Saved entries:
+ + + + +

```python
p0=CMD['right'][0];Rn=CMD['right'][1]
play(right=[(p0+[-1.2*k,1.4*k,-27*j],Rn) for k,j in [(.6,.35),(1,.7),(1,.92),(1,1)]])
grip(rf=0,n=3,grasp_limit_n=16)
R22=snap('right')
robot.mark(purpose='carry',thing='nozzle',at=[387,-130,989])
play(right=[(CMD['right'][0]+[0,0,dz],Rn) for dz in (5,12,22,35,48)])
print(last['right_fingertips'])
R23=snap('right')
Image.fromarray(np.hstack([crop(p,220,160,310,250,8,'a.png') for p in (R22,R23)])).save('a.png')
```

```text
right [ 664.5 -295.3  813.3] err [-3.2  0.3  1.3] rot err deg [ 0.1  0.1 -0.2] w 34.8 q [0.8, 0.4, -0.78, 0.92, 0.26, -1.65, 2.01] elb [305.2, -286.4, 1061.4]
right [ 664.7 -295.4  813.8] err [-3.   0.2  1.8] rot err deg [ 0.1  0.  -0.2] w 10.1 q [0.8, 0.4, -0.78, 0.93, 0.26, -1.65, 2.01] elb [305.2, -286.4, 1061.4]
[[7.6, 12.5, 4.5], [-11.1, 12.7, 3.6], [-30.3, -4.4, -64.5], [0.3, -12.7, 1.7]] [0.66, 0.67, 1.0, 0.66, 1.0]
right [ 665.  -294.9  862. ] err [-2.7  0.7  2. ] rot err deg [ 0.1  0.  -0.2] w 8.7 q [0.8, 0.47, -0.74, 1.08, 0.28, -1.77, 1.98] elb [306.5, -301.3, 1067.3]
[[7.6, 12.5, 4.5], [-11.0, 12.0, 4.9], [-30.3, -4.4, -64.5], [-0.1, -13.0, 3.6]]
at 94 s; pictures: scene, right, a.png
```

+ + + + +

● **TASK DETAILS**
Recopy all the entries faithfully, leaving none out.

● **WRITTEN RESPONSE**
```python
p0=CMD['right'][0];Rn=CMD['right'][1]
play(right=[(p0+[-1.2*k,1.4*k,-27*j],Rn) for k,j in [(.6,.35),(1,.7),(1,.92),(1,1)]])
grip(rf=0,n=3,grasp_limit_n=16)
R22=snap('right')
robot.mark(purpose='carry',thing='nozzle',at=[387,-130,989])
play(right=[(CMD['right'][0]+[0,0,dz],Rn) for dz in (5,12,22,35,48)])
print(last['right_fingertips'])
R23=snap('right')
Image.fromarray(np.hstack([crop(p,220,160,310,250,8,'a.png') for p in (R22,R23)])).save('a.png')
```

```text
right [ 664.5 -295.3  813.3] err [-3.2  0.3  1.3] rot err deg [ 0.1  0.1 -0.2] w 34.8 q [0.8, 0.4, -0.78, 0.92, 0.26, -1.65, 2.01] elb [305.2, -286.4, 1061.4]
right [ 664.7 -295.4  813.8] err [-3.   0.2  1.8] rot err deg [ 0.1  0.  -0.2] w 10.1 q [0.8, 0.4, -0.78, 0.93, 0.26, -1.65, 2.01] elb [305.2, -286.4, 1061.4]
[[7.6, 12.5, 4.5], [-11.1, 12.7, 3.6], [-30.3, -4.4, -64.5], [0.3, -12.7, 1.7]] [0.66, 0.67, 1.0, 0.66, 1.0]
right [ 665.  -294.9  862. ] err [-2.7  0.7  2. ] rot err deg [ 0.1  0.  -0.2] w 8.7 q [0.8, 0.47, -0.74, 1.08, 0.28, -1.77, 1.98] elb [306.5, -301.3, 1067.3]
[[7.6, 12.5, 4.5], [-11.0, 12.0, 4.9], [-30.3, -4.4, -64.5], [-0.1, -13.0, 3.6]]
at 94 s; pictures: scene, right, a.png
```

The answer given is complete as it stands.